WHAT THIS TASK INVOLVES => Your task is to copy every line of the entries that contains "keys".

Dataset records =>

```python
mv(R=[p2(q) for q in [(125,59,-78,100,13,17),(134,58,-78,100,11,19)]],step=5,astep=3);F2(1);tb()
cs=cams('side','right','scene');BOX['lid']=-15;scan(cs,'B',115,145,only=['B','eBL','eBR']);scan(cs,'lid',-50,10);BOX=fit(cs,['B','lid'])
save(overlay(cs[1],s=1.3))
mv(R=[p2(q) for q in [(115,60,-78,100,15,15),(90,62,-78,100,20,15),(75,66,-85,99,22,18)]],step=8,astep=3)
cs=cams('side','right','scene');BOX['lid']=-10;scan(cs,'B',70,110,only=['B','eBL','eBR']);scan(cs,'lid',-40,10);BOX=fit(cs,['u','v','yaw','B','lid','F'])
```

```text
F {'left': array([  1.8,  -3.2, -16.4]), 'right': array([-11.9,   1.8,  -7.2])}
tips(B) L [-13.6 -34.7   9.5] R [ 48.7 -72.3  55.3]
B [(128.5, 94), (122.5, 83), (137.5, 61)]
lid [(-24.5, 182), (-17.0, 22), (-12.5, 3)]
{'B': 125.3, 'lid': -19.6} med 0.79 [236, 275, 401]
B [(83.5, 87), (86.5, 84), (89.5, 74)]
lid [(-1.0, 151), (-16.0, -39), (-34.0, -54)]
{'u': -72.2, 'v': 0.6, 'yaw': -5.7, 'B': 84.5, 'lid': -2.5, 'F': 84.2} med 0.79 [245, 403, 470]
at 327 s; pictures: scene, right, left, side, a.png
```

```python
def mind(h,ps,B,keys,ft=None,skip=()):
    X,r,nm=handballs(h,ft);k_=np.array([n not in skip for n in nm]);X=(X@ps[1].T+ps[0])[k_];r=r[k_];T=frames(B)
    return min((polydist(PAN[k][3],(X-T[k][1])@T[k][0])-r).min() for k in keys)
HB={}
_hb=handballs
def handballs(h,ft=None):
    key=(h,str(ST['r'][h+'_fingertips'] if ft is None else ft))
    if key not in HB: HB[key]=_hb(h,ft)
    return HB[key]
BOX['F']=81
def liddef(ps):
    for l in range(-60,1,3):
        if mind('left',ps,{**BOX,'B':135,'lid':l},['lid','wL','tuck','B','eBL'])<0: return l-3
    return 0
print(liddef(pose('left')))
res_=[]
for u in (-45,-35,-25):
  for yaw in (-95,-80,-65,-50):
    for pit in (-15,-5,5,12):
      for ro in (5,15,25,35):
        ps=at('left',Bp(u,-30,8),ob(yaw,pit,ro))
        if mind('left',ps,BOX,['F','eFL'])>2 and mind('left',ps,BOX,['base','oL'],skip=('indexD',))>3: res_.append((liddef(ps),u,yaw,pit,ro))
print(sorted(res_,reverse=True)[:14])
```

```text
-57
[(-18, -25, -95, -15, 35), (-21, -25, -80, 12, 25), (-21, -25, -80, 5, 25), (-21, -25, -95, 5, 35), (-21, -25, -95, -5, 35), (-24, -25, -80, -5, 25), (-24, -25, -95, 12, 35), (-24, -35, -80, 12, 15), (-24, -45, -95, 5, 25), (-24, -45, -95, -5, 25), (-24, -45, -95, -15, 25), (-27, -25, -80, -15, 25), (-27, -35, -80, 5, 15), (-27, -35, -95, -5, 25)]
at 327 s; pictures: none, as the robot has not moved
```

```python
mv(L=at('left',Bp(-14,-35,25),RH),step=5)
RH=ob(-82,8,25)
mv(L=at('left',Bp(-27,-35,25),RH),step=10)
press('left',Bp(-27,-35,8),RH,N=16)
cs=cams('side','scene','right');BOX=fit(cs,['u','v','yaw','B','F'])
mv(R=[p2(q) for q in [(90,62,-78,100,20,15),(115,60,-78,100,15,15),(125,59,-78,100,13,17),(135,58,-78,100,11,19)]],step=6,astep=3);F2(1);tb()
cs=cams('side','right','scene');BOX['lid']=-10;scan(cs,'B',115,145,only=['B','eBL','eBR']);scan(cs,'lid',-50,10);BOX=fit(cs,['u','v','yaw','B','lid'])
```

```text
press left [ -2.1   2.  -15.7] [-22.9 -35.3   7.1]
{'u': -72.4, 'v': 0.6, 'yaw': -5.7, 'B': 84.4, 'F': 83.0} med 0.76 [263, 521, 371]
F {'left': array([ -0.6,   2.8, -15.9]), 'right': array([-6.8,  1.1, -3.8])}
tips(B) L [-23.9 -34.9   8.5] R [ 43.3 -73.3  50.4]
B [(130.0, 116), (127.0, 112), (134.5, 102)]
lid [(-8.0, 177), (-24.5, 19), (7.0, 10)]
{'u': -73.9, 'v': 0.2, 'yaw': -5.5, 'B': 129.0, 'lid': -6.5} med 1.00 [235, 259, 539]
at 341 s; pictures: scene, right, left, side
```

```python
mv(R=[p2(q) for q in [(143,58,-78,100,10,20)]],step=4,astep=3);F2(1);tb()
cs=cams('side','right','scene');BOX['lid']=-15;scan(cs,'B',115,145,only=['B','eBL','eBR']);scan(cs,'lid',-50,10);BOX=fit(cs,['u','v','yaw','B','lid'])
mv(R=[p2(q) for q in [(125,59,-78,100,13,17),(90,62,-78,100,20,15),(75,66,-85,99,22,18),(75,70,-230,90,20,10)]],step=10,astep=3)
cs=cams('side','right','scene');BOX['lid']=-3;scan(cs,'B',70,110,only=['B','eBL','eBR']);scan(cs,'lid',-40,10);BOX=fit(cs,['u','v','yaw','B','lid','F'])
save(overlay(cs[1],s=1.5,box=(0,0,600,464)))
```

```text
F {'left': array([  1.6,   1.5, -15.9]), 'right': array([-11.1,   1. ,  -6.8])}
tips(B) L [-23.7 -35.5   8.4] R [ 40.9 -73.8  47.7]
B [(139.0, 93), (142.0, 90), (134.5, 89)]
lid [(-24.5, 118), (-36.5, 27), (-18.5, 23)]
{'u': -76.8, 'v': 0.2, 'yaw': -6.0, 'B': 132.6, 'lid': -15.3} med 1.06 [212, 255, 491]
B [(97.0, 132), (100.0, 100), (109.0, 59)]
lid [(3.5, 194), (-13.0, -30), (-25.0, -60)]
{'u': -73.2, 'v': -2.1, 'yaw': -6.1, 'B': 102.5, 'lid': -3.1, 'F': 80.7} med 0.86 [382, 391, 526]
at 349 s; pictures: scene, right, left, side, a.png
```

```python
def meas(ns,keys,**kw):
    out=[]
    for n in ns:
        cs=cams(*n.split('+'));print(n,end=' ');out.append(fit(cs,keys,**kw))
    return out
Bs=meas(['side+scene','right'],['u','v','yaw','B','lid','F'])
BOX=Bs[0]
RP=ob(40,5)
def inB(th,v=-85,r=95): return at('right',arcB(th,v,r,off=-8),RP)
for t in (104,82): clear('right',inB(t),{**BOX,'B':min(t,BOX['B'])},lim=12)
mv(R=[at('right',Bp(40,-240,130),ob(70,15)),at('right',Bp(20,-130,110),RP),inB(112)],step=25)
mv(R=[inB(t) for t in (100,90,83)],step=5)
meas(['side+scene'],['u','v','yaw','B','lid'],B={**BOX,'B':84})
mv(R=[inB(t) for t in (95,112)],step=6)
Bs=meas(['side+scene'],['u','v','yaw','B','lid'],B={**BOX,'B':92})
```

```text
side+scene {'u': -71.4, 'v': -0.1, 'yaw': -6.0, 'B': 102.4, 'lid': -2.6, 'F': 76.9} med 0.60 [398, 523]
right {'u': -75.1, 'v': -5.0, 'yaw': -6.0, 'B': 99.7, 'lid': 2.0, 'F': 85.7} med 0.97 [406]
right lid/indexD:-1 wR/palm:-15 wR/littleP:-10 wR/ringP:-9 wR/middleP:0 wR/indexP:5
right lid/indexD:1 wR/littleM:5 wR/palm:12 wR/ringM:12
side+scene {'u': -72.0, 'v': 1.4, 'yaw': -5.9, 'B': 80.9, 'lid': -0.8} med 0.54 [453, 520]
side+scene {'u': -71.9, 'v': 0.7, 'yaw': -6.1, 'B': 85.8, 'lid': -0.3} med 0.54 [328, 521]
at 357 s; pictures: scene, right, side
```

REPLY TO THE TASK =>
def mind(h,ps,B,keys,ft=None,skip=()):
    return min((polydist(PAN[k][3],(X-T[k][1])@T[k][0])-r).min() for k in keys)
def meas(ns,keys,**kw):
        cs=cams(*n.split('+'));print(n,end=' ');out.append(fit(cs,keys,**kw))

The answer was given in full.